'Escape Room' Is the First Surprisingly Good Movie of 2019
This post contains mild spoilers for Escape Room.
January is, frankly, a dismal time at the movies if you've already seen the latest Star War or superhero joint or awards-baity prestige film and are looking for something to paste onto your eyeballs before the next Avengers movie comes out. Most years, January is where the cast-offs from the previous months are shunted while everyone else is busy doing their year-end catch-up marathons before the Oscars. But sometimes, very occasionally, a film comes along that is not only entertaining, but actually pretty good, and kicks off the new year just right. This year, that movie is Escape Room.
Escape rooms, the relatively new group party fad in which you and your friends are locked inside a room and must use clues hidden amongst trinkets and drib-drabs to find the key or the code that opens the door, have become wildly popular over the last few years, perfect for birthday parties or awkward team-building office outings. It was only a matter of time before escape rooms got the horror movie treatment, and, honestly, I can't think of more perfect fodder for a nice, tight thriller.
At the start of Escape Room, six people are invited, via mysterious puzzle boxes delivered to them in the mail, to test out an extra-special, immersive experimental escape room experience. If they find their way out, they win $10,000. Seems like a pretty chill way to spend a weekend, and shortly after they all arrive at the austere concrete building that houses the game, it begins. But, unlike real escape rooms, which may model themselves after zombie apocalypses and creepy hospitals, the stakes are real. If our heroes fail to escape the rooms of Escape Room, they die.

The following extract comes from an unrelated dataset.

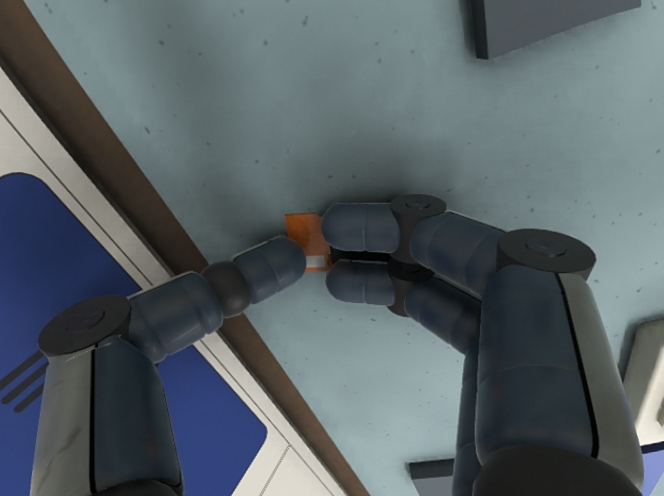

And what rooms they are! There is a broader and more intricate plot going on in Escape Room, but, truthfully, it's the rooms themselves that really stand out. First, the group is treated to a waiting area that turns into an easy bake oven as soon as they twist what they think is the dial that opens the door, and they have to find a way out before they're incinerated. Then they have to find their way out of a rapidly cooling snowy forest with a freezing river that threatens to swallow any one of them whole. Afterward, they're treated to an upside-down saloon with a floor (ceiling?) that occasionally just decides to crumble below their feet, a dingy hospital bunker, and a Victorian drawing room full of antiques that slowly crushes anyone inside.

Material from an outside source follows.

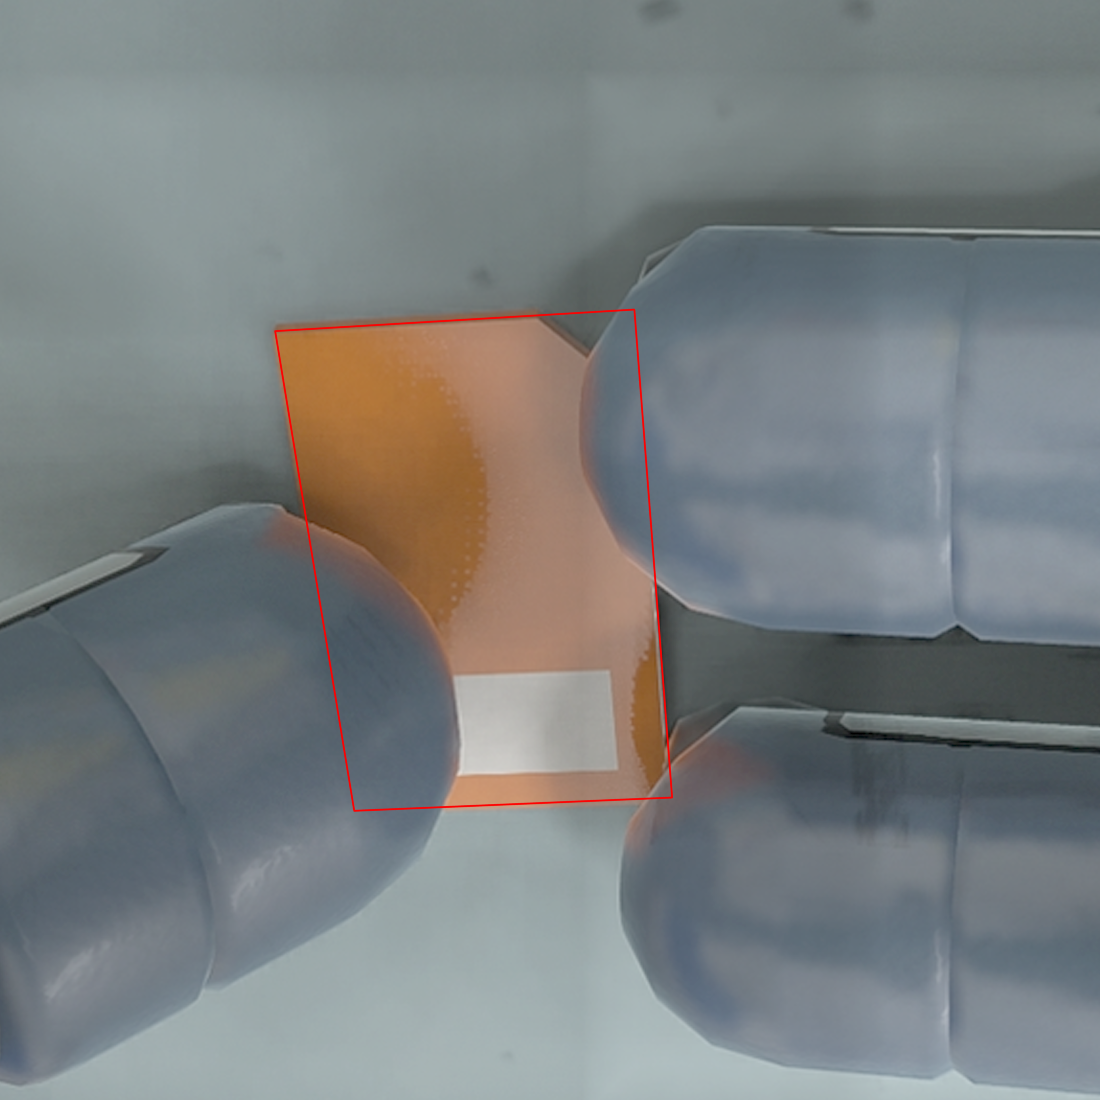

It's more Hunger Games than Saw (but it's MOST like 1998's Cube), but even with the threat of a violent, horrible death looming at all times, the movie is relatively low on gore. In fact, the players rarely have to harm themselves (even if they think they do) in order to unlock each room. Instead, the puzzles are psychological, operating off of each character's specific paranoia or trauma caused by the past. Gradually, as the game moves forward, it becomes apparent to each of the participants that there's something more going on. The rooms seem to know, somehow, about the one single, horrible, world-shattering thing that happened to them, and they're repeatedly taunted with it.

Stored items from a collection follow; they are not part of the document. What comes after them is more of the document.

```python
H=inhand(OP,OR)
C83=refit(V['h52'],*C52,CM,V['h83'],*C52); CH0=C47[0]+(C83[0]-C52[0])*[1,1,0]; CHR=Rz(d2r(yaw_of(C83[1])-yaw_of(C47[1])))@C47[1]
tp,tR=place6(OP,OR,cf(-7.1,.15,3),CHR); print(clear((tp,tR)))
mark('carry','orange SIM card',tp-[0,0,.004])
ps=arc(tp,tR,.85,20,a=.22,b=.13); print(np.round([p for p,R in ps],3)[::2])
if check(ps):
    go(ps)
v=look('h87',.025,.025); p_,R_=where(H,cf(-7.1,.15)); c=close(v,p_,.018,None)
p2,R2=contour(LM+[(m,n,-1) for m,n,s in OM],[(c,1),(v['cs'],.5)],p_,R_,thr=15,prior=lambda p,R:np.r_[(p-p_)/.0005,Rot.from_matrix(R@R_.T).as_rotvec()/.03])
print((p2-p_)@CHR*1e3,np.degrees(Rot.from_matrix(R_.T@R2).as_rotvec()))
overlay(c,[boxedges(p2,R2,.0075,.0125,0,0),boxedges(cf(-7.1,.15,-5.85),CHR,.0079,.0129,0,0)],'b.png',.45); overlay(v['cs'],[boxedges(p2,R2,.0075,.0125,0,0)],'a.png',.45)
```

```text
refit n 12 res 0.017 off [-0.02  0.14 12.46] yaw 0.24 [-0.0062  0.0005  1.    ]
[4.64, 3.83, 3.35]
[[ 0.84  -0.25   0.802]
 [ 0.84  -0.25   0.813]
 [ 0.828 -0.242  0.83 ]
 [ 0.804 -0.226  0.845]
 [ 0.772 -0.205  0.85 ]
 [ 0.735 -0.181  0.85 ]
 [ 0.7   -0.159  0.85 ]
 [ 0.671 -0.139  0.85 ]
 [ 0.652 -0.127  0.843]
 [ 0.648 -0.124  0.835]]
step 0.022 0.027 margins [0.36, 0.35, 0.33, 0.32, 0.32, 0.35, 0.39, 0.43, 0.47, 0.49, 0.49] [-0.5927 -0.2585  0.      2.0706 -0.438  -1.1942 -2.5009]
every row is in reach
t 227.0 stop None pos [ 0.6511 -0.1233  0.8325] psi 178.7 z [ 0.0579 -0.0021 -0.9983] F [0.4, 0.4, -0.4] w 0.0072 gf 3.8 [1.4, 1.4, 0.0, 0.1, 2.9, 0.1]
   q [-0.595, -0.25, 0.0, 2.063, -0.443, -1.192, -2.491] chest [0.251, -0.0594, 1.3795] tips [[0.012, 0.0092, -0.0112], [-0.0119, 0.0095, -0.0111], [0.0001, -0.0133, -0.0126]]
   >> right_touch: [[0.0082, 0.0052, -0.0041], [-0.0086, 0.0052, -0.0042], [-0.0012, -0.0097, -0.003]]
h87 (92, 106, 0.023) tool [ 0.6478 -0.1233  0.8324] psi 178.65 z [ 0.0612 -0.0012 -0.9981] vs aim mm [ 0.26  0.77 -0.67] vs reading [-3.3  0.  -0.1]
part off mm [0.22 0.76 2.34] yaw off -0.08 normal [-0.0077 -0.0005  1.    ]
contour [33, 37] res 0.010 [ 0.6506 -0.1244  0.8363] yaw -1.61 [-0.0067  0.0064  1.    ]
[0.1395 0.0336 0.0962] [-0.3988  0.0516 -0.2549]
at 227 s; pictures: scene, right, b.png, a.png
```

Amongst the shrieking and freaking out and lines like, "We have to find a key!" "Numbers, look for numbers!" "Why are they doing this to us!?" are a few very solid, at times genuinely affecting, performances from the main cast, especially Tyler Labine as Mike, a classic fishing dad in plaid shirt and jeans who can't stop making self-effacing jokes, Daredevil's Deborah Ann Woll as Amanda, an army veteran who suffers from bouts of PTSD, and Lost in Space's Taylor Russell as Zoey, whose timid yet mathematically brilliant college student ends up being really, really good at solving escape rooms.
It's FUN to watch people solve puzzles that take up whole rooms, even if those people are fighting for their lives while they're doing it. It's exhilarating to see Zoey put the pieces together in her head while the clock is running out, or to watch Amanda swing from an upside-down pool table while the floor tumbles down beneath her. It's so much fun that the payoff is ultimately a convoluted disappointment, but I can hardly complain considering how many times I gasped or cringed or whispered "yesss" throughout the rest of it. Escape Room is much better than an early January horror movie has any right to be, finding plenty of thrills in its undeniably perfect premise. 2019 is already off to a great start.